With the overruling of the Chevron Doctrine, going forward, generally courts should no longer give mandatory deference to a regulation (either an existing regulation or one promulgated in the future) by a federal agency empowered by Congress to issue regulations under a federal statute.
The opinion is based entirely on Section 7 of the Administrative Procedure Act (the “APA”). Section 7 specifies that courts, not agencies, will decide “all relevant questions of law” arising on review of an agency regulation.
Clearly, the opinion will jeopardize the ability of agencies to promulgate regulations that will likely be upheld by the courts.
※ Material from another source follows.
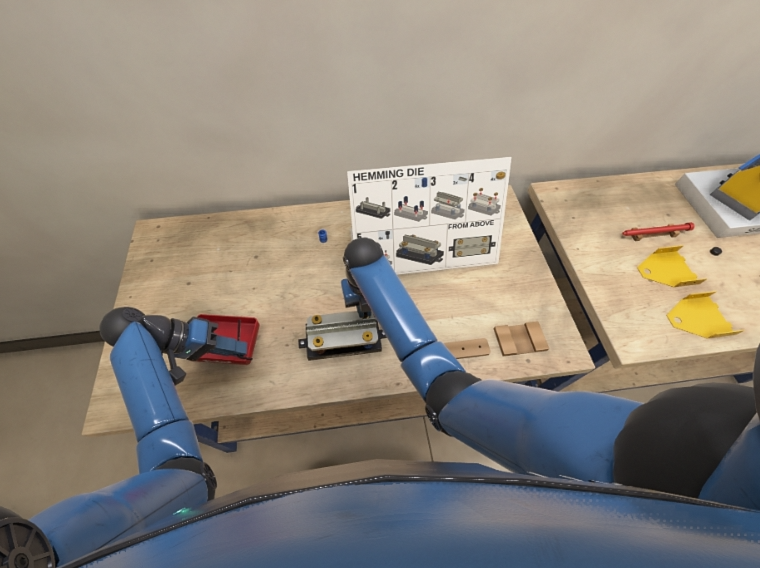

It is more likely that, going forward, regulations will be challenged either directly in an action against the agency under the APA, or collaterally in a private lawsuit against a defendant whose defense is that it relied on and complied with an agency regulation.
While the demise of Chevron is important for all federal agency actions, the CFPB may face more consequences than many other agencies, given its aggressiveness in interpreting federal statutes and pushing the envelope with respect to its own authority.
It is important to note that Loper Bright does not invalidate previous rulings. The opinion will apply to all non-final cases in which the legality of agency regulations are being challenged and to all lawsuits initiated in the future against any regulations whose legality is in question.
This decision does introduce concerns in the industry and we know industries need certainty to conduct business. It also opens the door for an avalanche of lawsuits challenging regulations directly or in private lawsuits.